STATE OF NEW HAMPSHIRE,

Plaintiff, Appellee,

v.

3M COMPANY,

Defendant, Appellant,

E.I. DUPONT DE NEMOURS & COMPANY; CHEMOURS COMPANY, f/k/a THE CHEMOURS COMPANY, LLC; CORTEVA, INC.; DUPONT DE NEMOURS, INC.,

Defendants.

APPEAL FROM THE UNITED STATES DISTRICT COURT FOR THE DISTRICT OF NEW HAMPSHIRE

[Hon. Landya B. McCafferty, U.S. District Judge]

Before

Rikelman, Howard, and Kayatta, Circuit Judges.

Michael A. Scodro, with whom Gary A. Isaac, Avi M. Kupfer, Mayer Brown LLP, Joseph A. Foster, Mark C. Rouvalis, Viggo Fish, and McLane Middleton were on brief, for appellant. Kenneth A. Sansone, with whom SL Environmental Law Group, John D.S. Gilmour, Lana M. Rowenko, Kelley Drye & Warren LLP, John M. Formella, Attorney General of New Hampshire, Anthony J. Galdieri, Solicitor General of New Hampshire, and Christopher G. Aslin, Senior Assistant Attorney General of New Hampshire, Environmental Protection Bureau, were on brief, for appellee. March 27, 2025 KAYATTA, Circuit Judge. In 2019, New Hampshire filed on

behalf of its residents two lawsuits in state court against

3M Company ("3M") and several other chemical companies that have

produced synthetic chemical substances to which the parties refer

as "PFAS." The lawsuits each assert that the defendants designed

defective PFAS products, negligently peddled those products to New

Hampshire users, and concealed vital information about PFAS

toxicity from unwitting users and regulators. The alleged result

has been widespread PFAS contamination of the state's natural

resources -- including its water, soil, vegetation, and animal

life -- for which New Hampshire seeks to hold the companies

responsible under state law.

The two lawsuits differ in one key respect: One seeks

damages only for PFAS from a class of products called aqueous film-

forming foam (AFFF).

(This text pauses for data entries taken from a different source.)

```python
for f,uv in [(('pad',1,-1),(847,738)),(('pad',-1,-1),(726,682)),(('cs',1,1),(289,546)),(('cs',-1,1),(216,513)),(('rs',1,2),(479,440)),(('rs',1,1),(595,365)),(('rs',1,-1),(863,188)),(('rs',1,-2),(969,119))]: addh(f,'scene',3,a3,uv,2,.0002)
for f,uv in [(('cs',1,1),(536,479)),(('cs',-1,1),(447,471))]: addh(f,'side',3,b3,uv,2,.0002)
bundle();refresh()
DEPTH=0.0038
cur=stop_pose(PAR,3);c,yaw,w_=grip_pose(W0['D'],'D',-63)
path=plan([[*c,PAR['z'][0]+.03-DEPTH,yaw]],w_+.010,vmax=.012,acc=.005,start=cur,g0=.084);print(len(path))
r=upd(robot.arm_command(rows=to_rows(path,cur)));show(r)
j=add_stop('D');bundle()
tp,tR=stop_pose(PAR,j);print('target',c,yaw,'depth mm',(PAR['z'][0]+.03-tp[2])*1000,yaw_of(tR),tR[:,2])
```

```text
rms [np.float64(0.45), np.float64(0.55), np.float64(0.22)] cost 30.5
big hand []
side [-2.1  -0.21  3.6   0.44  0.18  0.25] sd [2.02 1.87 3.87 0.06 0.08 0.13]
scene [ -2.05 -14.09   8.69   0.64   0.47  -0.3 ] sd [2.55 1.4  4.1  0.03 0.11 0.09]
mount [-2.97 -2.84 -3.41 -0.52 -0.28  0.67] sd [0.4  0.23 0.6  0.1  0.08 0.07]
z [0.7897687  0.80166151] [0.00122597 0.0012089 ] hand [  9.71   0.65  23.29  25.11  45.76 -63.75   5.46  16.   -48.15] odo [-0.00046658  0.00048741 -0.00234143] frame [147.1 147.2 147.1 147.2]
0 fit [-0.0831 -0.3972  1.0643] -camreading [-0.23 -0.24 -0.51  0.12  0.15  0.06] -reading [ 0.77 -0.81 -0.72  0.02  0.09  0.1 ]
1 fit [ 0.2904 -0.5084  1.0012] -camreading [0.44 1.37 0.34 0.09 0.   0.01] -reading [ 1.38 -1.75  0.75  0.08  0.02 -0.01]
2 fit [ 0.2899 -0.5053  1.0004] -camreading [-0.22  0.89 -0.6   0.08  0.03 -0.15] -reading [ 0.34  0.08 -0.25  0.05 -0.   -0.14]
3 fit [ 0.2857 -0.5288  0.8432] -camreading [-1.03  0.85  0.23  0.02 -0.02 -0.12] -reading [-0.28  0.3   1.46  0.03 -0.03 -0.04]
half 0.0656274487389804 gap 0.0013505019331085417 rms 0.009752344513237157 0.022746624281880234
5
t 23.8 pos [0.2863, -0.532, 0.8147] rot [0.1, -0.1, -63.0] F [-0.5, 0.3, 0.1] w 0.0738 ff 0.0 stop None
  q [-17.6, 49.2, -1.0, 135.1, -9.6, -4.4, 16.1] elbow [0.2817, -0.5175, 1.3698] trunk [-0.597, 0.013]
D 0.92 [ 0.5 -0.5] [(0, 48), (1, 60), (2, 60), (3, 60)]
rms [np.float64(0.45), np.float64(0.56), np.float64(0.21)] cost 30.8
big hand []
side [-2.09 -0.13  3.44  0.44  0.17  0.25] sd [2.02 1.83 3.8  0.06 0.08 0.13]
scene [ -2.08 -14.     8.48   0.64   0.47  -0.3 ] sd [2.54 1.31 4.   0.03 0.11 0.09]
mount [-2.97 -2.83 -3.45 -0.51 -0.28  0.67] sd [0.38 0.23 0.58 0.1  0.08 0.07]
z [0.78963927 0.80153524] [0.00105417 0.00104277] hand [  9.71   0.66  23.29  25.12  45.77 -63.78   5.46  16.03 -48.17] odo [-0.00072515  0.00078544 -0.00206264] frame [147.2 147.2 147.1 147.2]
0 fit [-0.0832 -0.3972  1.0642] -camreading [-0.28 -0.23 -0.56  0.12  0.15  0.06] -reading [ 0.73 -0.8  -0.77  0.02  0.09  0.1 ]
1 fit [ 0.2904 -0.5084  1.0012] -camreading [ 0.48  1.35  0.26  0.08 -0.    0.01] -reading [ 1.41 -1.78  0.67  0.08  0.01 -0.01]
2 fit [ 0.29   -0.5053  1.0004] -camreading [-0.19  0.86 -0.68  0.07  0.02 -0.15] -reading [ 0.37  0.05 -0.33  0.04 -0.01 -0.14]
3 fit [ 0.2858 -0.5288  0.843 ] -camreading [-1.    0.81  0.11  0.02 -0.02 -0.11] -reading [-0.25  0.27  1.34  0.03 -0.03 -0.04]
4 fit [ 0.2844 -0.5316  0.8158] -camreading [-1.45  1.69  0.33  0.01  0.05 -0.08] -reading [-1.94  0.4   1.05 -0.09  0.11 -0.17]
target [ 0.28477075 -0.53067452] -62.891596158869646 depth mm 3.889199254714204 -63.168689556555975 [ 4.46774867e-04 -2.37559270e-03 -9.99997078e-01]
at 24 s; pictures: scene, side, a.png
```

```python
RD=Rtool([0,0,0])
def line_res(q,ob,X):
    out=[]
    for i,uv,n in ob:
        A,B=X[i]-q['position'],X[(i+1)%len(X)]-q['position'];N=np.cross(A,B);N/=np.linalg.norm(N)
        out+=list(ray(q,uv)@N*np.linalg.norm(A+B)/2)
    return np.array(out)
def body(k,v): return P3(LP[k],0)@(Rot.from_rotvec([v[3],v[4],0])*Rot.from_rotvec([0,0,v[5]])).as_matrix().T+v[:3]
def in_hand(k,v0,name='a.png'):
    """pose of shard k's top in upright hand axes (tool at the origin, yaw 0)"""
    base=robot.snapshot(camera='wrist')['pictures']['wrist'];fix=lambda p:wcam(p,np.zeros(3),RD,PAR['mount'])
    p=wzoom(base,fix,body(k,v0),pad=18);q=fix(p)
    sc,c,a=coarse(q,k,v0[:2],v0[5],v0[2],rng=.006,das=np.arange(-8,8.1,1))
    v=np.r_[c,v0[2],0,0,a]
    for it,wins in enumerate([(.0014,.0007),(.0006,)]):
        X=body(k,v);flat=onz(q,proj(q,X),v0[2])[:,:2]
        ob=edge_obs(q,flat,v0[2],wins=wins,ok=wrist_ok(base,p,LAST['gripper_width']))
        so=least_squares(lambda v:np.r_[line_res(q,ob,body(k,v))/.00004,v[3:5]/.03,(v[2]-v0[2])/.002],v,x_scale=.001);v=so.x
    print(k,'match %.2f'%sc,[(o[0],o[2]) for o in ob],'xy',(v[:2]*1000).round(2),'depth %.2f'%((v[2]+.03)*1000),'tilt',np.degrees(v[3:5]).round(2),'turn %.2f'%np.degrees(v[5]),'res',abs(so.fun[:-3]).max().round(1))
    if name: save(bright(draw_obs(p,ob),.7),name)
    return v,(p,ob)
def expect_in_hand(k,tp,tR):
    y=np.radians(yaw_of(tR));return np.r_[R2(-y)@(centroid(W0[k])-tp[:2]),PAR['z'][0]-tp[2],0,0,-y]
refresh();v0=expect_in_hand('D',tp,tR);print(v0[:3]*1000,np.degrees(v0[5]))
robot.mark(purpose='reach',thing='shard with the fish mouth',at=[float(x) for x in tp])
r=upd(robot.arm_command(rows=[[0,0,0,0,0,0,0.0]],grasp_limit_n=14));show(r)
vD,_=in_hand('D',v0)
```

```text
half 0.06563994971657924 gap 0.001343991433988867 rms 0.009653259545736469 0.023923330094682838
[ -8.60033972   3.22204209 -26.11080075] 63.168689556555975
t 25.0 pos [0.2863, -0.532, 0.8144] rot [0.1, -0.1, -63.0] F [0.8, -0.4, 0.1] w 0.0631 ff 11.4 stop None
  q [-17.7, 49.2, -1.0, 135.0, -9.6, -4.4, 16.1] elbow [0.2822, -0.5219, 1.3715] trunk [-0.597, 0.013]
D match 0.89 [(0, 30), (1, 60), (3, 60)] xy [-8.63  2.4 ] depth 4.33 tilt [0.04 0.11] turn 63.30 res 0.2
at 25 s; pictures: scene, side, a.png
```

The complaint in that suit -- the "AFFF

Suit" -- explicitly disclaims recovery for PFAS-containing non-

AFFF products. By contrast, the other suit seeks damages only for

injuries attributable to PFAS-containing non-AFFF products,

explicitly disclaiming recovery for AFFF PFAS. We refer to that

lawsuit -- the subject of this interlocutory appeal -- as the "Non-

AFFF Suit."

This appeal poses three questions: (1) whether we have

appellate jurisdiction over this appeal; (2) whether this case was

removable pursuant to the federal officer removal statute, 28

- 3 - U.S.C. § 1442(a)(1); and (3) whether 3M timely attempted removal

pursuant to 28 U.S.C. § 1446(b)(3). We conclude that we have

appellate jurisdiction. And because we agree with the district

court that 3M untimely attempted removal, we affirm. We therefore

need not finally decide whether the removal would have comported

with the federal officer removal statute had it been timely. Our

reasoning follows.

I.

In July 2019, 3M removed the AFFF Suit to federal court

under the federal officer removal statute on the grounds that the

AFFF at issue likely included AFFF made by 3M for what was then

the Pease Air Force Base located in Rockingham County, New

Hampshire, under the direction of the U.S. military. New Hampshire

did not dispute the removal of the AFFF Suit, which was eventually

transferred to the District of South Carolina to become part of

ongoing multidistrict litigation (MDL) for AFFF products pending

in that court. See In re Aqueous Film-Forming Foams Prods. Liab.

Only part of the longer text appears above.